Written by Emmanuel · 1 min read >

Decision-making is the essential duty of an executive. It is not unusual to hear reports claim to be responsible for the organisation’s success because they are involved in the activities that produce the result. The organisation’s salesperson thinks there won’t be revenue without him, or he needs to be paid higher than everyone else. The factory boys also have the same ideas. Sometimes, even the cleaners or the loading and offloading boys also think they should earn more. Someone said, “What do they do in that office rather than drinking tea- and they earn a lot of money.”

An executive role is significant and justifies his pay because his decision impacts the company’s overall success. He is the one that determines where the organization goes and how they get to its destination. Making that kind of decision does not fall on people’s lap- it is borne out of an analytical mind of weighing many options and deciding on one of them. Many managers with good motives still fall under the traps of biases.
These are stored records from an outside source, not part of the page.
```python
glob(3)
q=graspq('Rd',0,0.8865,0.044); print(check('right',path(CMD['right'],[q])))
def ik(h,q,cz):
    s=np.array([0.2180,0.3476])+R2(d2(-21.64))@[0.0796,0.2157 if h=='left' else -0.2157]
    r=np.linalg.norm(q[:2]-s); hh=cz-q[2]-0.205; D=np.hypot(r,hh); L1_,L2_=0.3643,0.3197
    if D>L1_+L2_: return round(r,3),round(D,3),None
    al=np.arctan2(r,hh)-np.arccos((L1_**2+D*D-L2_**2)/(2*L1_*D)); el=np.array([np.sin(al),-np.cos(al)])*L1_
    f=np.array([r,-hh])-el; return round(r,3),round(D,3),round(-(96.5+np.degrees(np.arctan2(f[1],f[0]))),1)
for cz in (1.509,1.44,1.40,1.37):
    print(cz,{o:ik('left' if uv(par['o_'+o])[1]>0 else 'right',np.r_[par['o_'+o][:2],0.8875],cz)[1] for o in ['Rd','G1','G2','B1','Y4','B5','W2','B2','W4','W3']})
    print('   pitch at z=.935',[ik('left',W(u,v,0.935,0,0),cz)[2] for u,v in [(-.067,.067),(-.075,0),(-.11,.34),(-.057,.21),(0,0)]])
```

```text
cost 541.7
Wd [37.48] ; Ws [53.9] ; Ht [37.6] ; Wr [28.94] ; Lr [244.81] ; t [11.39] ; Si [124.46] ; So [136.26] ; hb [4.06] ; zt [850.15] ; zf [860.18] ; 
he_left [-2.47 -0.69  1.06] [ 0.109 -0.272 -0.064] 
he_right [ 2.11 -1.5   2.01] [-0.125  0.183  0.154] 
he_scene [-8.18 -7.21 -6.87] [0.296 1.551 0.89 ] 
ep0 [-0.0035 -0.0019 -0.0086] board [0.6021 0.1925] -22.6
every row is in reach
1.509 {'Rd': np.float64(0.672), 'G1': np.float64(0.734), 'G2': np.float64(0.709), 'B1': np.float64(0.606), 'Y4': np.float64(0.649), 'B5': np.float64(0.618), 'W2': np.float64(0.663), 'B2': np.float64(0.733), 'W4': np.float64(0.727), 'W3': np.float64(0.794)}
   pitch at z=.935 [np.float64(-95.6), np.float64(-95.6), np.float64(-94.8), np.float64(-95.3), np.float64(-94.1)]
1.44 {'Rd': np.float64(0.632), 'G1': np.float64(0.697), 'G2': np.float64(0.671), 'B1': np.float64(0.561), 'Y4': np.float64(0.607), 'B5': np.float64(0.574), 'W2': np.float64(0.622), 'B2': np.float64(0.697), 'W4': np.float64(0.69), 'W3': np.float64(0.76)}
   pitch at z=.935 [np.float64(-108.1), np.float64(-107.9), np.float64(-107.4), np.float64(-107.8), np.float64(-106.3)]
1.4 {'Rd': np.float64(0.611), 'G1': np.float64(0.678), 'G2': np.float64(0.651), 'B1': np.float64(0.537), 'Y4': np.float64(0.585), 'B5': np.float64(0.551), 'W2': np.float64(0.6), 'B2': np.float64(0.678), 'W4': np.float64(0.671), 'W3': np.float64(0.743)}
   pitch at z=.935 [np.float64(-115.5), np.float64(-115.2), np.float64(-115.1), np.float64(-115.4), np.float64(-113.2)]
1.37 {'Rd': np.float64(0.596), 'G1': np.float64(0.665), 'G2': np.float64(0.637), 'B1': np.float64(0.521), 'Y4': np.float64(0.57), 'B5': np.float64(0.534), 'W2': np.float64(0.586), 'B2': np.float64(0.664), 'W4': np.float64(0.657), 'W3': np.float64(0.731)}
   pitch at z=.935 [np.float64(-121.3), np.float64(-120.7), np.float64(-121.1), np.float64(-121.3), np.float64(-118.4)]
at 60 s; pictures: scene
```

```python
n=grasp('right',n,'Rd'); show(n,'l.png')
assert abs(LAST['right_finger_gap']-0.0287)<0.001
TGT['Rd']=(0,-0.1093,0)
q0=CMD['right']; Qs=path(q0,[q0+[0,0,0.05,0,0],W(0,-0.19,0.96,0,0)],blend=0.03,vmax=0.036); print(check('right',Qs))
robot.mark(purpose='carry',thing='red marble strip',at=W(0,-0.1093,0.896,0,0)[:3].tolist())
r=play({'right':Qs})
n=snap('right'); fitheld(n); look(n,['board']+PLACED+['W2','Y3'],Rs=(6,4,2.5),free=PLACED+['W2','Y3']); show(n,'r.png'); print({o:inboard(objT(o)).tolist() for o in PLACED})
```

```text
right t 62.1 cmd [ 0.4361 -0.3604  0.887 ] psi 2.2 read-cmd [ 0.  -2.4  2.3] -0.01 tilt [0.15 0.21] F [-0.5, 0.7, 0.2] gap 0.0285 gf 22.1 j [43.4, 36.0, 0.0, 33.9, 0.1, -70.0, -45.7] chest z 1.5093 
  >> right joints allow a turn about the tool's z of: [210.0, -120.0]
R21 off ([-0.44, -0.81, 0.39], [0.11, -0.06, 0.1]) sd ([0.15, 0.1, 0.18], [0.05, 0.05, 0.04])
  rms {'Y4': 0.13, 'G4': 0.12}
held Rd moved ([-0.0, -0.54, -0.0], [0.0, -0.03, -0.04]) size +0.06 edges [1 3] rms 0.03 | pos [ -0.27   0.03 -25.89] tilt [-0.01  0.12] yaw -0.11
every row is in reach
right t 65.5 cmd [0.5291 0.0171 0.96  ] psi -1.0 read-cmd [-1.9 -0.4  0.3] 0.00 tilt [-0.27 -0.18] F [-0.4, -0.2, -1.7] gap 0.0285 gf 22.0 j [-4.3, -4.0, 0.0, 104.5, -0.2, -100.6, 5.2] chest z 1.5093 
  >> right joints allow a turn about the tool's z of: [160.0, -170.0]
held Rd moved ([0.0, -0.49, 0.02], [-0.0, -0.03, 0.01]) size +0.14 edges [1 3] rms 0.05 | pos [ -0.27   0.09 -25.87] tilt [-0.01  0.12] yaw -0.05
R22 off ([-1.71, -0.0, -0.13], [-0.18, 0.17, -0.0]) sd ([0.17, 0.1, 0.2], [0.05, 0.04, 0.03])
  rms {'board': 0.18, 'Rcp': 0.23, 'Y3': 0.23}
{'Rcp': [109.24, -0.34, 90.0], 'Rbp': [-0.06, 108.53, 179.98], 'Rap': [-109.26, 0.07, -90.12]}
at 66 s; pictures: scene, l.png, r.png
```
I want to discuss one of those traps.

The Anchoring Trap

This is the trap of deciding based on the first information you have received. It means we anchor our decision on the previous decision. Past events or trends might serve as the anchor. For instance, if you want to forecast the following season, you will likely use what had happened previously and make adjustments based on that information. Last year, diesel was about 300 naira, and when we were making our projection- we made a 15% adjustment, hoping that the price would not be higher than that. Six months later, the diesel price had jumped to 800 naira per litre. It was similar to the price of fertilizer this year- historically, fertilizer prices are lowest in December/January. Many buy in January to save costs or sell at a higher price. Unfortunately, this year, the price of fertilizer has been the highest in January, and it has been falling every month. If we had done some research to check global trends and the impact of the Russia/Ukraine war on fertilizer prices, our projection would have been better. Another good example happens in negotiation: The seller gives you a price triple the actual price, and you haggle with him and reduce about 50% from the actual price. You go home happy that you have made a good choice, and he also goes home delighted that he has fleeced you. If you had a pricing position in mind, this would have been slightly different. What can you do so as not to avoid falling into this trap?:

  • Always view a problem from different perspectives: Use alternative points rather than sticking with the first line that occurs to you. 
  • Think independently about the problem before consulting others to avoid anchoring on their ideas. If you do not have a position beforehand, the role of the adviser will form the benchmark of your decision.
  • Seek broad opinions and information. Tell them a little about your ideas so that your thoughts do not sway them.